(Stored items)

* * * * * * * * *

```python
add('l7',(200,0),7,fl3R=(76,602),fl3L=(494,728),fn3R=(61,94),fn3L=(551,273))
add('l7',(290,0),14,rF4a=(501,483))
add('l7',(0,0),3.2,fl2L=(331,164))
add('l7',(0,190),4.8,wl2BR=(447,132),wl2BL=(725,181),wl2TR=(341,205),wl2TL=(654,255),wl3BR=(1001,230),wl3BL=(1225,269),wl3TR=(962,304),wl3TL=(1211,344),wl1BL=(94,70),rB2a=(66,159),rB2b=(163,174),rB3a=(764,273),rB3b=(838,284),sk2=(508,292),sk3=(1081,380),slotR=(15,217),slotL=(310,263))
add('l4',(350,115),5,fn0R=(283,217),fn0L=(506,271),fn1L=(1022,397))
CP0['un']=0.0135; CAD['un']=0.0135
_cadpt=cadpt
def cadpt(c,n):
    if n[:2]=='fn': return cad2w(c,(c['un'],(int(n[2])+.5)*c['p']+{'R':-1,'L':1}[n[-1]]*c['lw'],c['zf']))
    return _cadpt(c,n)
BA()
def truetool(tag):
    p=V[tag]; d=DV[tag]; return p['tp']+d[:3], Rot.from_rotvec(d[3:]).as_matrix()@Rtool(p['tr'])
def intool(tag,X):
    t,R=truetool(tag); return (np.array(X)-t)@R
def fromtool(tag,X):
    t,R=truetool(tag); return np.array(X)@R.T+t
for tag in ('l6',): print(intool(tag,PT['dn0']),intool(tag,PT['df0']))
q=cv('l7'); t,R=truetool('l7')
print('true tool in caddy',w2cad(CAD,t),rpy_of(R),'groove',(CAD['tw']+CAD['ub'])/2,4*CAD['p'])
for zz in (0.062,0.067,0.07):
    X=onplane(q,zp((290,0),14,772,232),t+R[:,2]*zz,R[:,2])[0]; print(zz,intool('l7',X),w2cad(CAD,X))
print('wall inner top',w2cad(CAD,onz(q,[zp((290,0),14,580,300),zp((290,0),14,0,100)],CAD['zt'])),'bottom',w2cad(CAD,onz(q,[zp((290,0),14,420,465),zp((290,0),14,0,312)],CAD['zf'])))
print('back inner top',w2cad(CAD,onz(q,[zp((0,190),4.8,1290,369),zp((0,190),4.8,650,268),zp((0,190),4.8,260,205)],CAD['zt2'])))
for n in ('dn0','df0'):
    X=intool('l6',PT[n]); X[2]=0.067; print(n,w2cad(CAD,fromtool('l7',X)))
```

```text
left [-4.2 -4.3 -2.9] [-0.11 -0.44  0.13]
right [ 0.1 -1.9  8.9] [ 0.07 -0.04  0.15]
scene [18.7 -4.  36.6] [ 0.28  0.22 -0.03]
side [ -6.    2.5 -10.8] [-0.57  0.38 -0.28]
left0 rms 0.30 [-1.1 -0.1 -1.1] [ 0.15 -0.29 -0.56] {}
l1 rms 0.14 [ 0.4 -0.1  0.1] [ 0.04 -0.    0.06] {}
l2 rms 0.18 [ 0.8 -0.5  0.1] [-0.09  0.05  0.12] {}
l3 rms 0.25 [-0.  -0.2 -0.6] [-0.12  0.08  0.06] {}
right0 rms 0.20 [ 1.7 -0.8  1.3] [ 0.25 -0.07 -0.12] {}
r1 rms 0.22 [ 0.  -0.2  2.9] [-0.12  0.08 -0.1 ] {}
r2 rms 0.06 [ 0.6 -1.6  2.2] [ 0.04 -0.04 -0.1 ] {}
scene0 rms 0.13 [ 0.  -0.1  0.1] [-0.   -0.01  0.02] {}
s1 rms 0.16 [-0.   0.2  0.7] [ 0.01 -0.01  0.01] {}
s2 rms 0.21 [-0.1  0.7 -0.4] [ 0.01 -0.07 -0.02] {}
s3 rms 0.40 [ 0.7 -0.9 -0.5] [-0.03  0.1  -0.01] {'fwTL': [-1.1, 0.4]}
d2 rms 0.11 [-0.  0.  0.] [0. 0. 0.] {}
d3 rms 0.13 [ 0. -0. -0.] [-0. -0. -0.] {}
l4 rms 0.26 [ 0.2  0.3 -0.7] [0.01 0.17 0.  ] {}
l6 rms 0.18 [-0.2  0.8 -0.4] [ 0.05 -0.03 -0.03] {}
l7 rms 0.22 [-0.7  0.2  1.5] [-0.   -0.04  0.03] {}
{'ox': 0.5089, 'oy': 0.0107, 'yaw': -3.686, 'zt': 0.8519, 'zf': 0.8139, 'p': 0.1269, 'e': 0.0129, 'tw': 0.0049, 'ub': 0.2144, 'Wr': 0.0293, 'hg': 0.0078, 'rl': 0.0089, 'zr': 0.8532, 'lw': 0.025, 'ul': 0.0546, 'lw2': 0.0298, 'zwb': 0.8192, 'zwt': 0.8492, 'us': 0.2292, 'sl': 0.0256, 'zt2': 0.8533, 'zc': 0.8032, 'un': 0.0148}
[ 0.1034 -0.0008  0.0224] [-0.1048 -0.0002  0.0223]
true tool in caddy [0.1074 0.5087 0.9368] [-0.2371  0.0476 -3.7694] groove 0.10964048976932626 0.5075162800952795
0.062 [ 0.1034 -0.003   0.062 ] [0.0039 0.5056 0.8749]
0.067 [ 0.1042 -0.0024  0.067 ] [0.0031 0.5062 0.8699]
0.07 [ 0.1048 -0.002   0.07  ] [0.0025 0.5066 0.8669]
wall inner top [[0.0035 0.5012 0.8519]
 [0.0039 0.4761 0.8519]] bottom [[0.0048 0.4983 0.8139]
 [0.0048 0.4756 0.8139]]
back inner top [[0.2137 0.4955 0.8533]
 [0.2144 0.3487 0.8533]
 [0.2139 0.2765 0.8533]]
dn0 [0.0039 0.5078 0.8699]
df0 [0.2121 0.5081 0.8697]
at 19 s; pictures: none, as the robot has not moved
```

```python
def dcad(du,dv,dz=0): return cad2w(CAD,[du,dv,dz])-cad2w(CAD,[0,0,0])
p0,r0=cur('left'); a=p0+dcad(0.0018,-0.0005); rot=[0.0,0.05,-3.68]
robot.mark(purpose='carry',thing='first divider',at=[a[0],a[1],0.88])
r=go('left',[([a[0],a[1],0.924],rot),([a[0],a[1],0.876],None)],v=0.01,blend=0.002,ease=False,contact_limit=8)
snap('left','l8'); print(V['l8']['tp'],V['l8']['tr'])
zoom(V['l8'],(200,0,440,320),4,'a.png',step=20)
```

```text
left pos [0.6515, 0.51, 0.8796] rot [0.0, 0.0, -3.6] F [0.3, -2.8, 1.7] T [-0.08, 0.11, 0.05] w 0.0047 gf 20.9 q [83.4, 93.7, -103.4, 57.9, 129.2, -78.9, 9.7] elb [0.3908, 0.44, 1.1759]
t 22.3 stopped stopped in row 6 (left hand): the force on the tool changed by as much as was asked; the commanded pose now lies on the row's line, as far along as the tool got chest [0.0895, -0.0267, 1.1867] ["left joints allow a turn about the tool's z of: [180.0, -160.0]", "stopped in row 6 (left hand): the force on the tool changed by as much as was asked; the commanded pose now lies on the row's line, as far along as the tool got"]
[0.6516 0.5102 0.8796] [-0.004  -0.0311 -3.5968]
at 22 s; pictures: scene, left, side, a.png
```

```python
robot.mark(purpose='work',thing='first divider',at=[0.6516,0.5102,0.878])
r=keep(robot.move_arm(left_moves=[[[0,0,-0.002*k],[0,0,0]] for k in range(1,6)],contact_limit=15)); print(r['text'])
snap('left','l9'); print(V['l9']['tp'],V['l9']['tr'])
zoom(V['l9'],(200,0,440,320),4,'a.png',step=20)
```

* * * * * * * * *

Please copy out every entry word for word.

```python
add('l7',(200,0),7,fl3R=(76,602),fl3L=(494,728),fn3R=(61,94),fn3L=(551,273))
add('l7',(290,0),14,rF4a=(501,483))
add('l7',(0,0),3.2,fl2L=(331,164))
add('l7',(0,190),4.8,wl2BR=(447,132),wl2BL=(725,181),wl2TR=(341,205),wl2TL=(654,255),wl3BR=(1001,230),wl3BL=(1225,269),wl3TR=(962,304),wl3TL=(1211,344),wl1BL=(94,70),rB2a=(66,159),rB2b=(163,174),rB3a=(764,273),rB3b=(838,284),sk2=(508,292),sk3=(1081,380),slotR=(15,217),slotL=(310,263))
add('l4',(350,115),5,fn0R=(283,217),fn0L=(506,271),fn1L=(1022,397))
CP0['un']=0.0135; CAD['un']=0.0135
_cadpt=cadpt
def cadpt(c,n):
    if n[:2]=='fn': return cad2w(c,(c['un'],(int(n[2])+.5)*c['p']+{'R':-1,'L':1}[n[-1]]*c['lw'],c['zf']))
    return _cadpt(c,n)
BA()
def truetool(tag):
    p=V[tag]; d=DV[tag]; return p['tp']+d[:3], Rot.from_rotvec(d[3:]).as_matrix()@Rtool(p['tr'])
def intool(tag,X):
    t,R=truetool(tag); return (np.array(X)-t)@R
def fromtool(tag,X):
    t,R=truetool(tag); return np.array(X)@R.T+t
for tag in ('l6',): print(intool(tag,PT['dn0']),intool(tag,PT['df0']))
q=cv('l7'); t,R=truetool('l7')
print('true tool in caddy',w2cad(CAD,t),rpy_of(R),'groove',(CAD['tw']+CAD['ub'])/2,4*CAD['p'])
for zz in (0.062,0.067,0.07):
    X=onplane(q,zp((290,0),14,772,232),t+R[:,2]*zz,R[:,2])[0]; print(zz,intool('l7',X),w2cad(CAD,X))
print('wall inner top',w2cad(CAD,onz(q,[zp((290,0),14,580,300),zp((290,0),14,0,100)],CAD['zt'])),'bottom',w2cad(CAD,onz(q,[zp((290,0),14,420,465),zp((290,0),14,0,312)],CAD['zf'])))
print('back inner top',w2cad(CAD,onz(q,[zp((0,190),4.8,1290,369),zp((0,190),4.8,650,268),zp((0,190),4.8,260,205)],CAD['zt2'])))
for n in ('dn0','df0'):
    X=intool('l6',PT[n]); X[2]=0.067; print(n,w2cad(CAD,fromtool('l7',X)))
```

```text
left [-4.2 -4.3 -2.9] [-0.11 -0.44  0.13]
right [ 0.1 -1.9  8.9] [ 0.07 -0.04  0.15]
scene [18.7 -4.  36.6] [ 0.28  0.22 -0.03]
side [ -6.    2.5 -10.8] [-0.57  0.38 -0.28]
left0 rms 0.30 [-1.1 -0.1 -1.1] [ 0.15 -0.29 -0.56] {}
l1 rms 0.14 [ 0.4 -0.1  0.1] [ 0.04 -0.    0.06] {}
l2 rms 0.18 [ 0.8 -0.5  0.1] [-0.09  0.05  0.12] {}
l3 rms 0.25 [-0.  -0.2 -0.6] [-0.12  0.08  0.06] {}
right0 rms 0.20 [ 1.7 -0.8  1.3] [ 0.25 -0.07 -0.12] {}
r1 rms 0.22 [ 0.  -0.2  2.9] [-0.12  0.08 -0.1 ] {}
r2 rms 0.06 [ 0.6 -1.6  2.2] [ 0.04 -0.04 -0.1 ] {}
scene0 rms 0.13 [ 0.  -0.1  0.1] [-0.   -0.01  0.02] {}
s1 rms 0.16 [-0.   0.2  0.7] [ 0.01 -0.01  0.01] {}
s2 rms 0.21 [-0.1  0.7 -0.4] [ 0.01 -0.07 -0.02] {}
s3 rms 0.40 [ 0.7 -0.9 -0.5] [-0.03  0.1  -0.01] {'fwTL': [-1.1, 0.4]}
d2 rms 0.11 [-0.  0.  0.] [0. 0. 0.] {}
d3 rms 0.13 [ 0. -0. -0.] [-0. -0. -0.] {}
l4 rms 0.26 [ 0.2  0.3 -0.7] [0.01 0.17 0.  ] {}
l6 rms 0.18 [-0.2  0.8 -0.4] [ 0.05 -0.03 -0.03] {}
l7 rms 0.22 [-0.7  0.2  1.5] [-0.   -0.04  0.03] {}
{'ox': 0.5089, 'oy': 0.0107, 'yaw': -3.686, 'zt': 0.8519, 'zf': 0.8139, 'p': 0.1269, 'e': 0.0129, 'tw': 0.0049, 'ub': 0.2144, 'Wr': 0.0293, 'hg': 0.0078, 'rl': 0.0089, 'zr': 0.8532, 'lw': 0.025, 'ul': 0.0546, 'lw2': 0.0298, 'zwb': 0.8192, 'zwt': 0.8492, 'us': 0.2292, 'sl': 0.0256, 'zt2': 0.8533, 'zc': 0.8032, 'un': 0.0148}
[ 0.1034 -0.0008  0.0224] [-0.1048 -0.0002  0.0223]
true tool in caddy [0.1074 0.5087 0.9368] [-0.2371  0.0476 -3.7694] groove 0.10964048976932626 0.5075162800952795
0.062 [ 0.1034 -0.003   0.062 ] [0.0039 0.5056 0.8749]
0.067 [ 0.1042 -0.0024  0.067 ] [0.0031 0.5062 0.8699]
0.07 [ 0.1048 -0.002   0.07  ] [0.0025 0.5066 0.8669]
wall inner top [[0.0035 0.5012 0.8519]
 [0.0039 0.4761 0.8519]] bottom [[0.0048 0.4983 0.8139]
 [0.0048 0.4756 0.8139]]
back inner top [[0.2137 0.4955 0.8533]
 [0.2144 0.3487 0.8533]
 [0.2139 0.2765 0.8533]]
dn0 [0.0039 0.5078 0.8699]
df0 [0.2121 0.5081 0.8697]
at 19 s; pictures: none, as the robot has not moved
```

```python
def dcad(du,dv,dz=0): return cad2w(CAD,[du,dv,dz])-cad2w(CAD,[0,0,0])
p0,r0=cur('left'); a=p0+dcad(0.0018,-0.0005); rot=[0.0,0.05,-3.68]
robot.mark(purpose='carry',thing='first divider',at=[a[0],a[1],0.88])
r=go('left',[([a[0],a[1],0.924],rot),([a[0],a[1],0.876],None)],v=0.01,blend=0.002,ease=False,contact_limit=8)
snap('left','l8'); print(V['l8']['tp'],V['l8']['tr'])
zoom(V['l8'],(200,0,440,320),4,'a.png',step=20)
```

```text
left pos [0.6515, 0.51, 0.8796] rot [0.0, 0.0, -3.6] F [0.3, -2.8, 1.7] T [-0.08, 0.11, 0.05] w 0.0047 gf 20.9 q [83.4, 93.7, -103.4, 57.9, 129.2, -78.9, 9.7] elb [0.3908, 0.44, 1.1759]
t 22.3 stopped stopped in row 6 (left hand): the force on the tool changed by as much as was asked; the commanded pose now lies on the row's line, as far along as the tool got chest [0.0895, -0.0267, 1.1867] ["left joints allow a turn about the tool's z of: [180.0, -160.0]", "stopped in row 6 (left hand): the force on the tool changed by as much as was asked; the commanded pose now lies on the row's line, as far along as the tool got"]
[0.6516 0.5102 0.8796] [-0.004  -0.0311 -3.5968]
at 22 s; pictures: scene, left, side, a.png
```

```python
robot.mark(purpose='work',thing='first divider',at=[0.6516,0.5102,0.878])
r=keep(robot.move_arm(left_moves=[[[0,0,-0.002*k],[0,0,0]] for k in range(1,6)],contact_limit=15)); print(r['text'])
snap('left','l9'); print(V['l9']['tp'],V['l9']['tr'])
zoom(V['l9'],(200,0,440,320),4,'a.png',step=20)
```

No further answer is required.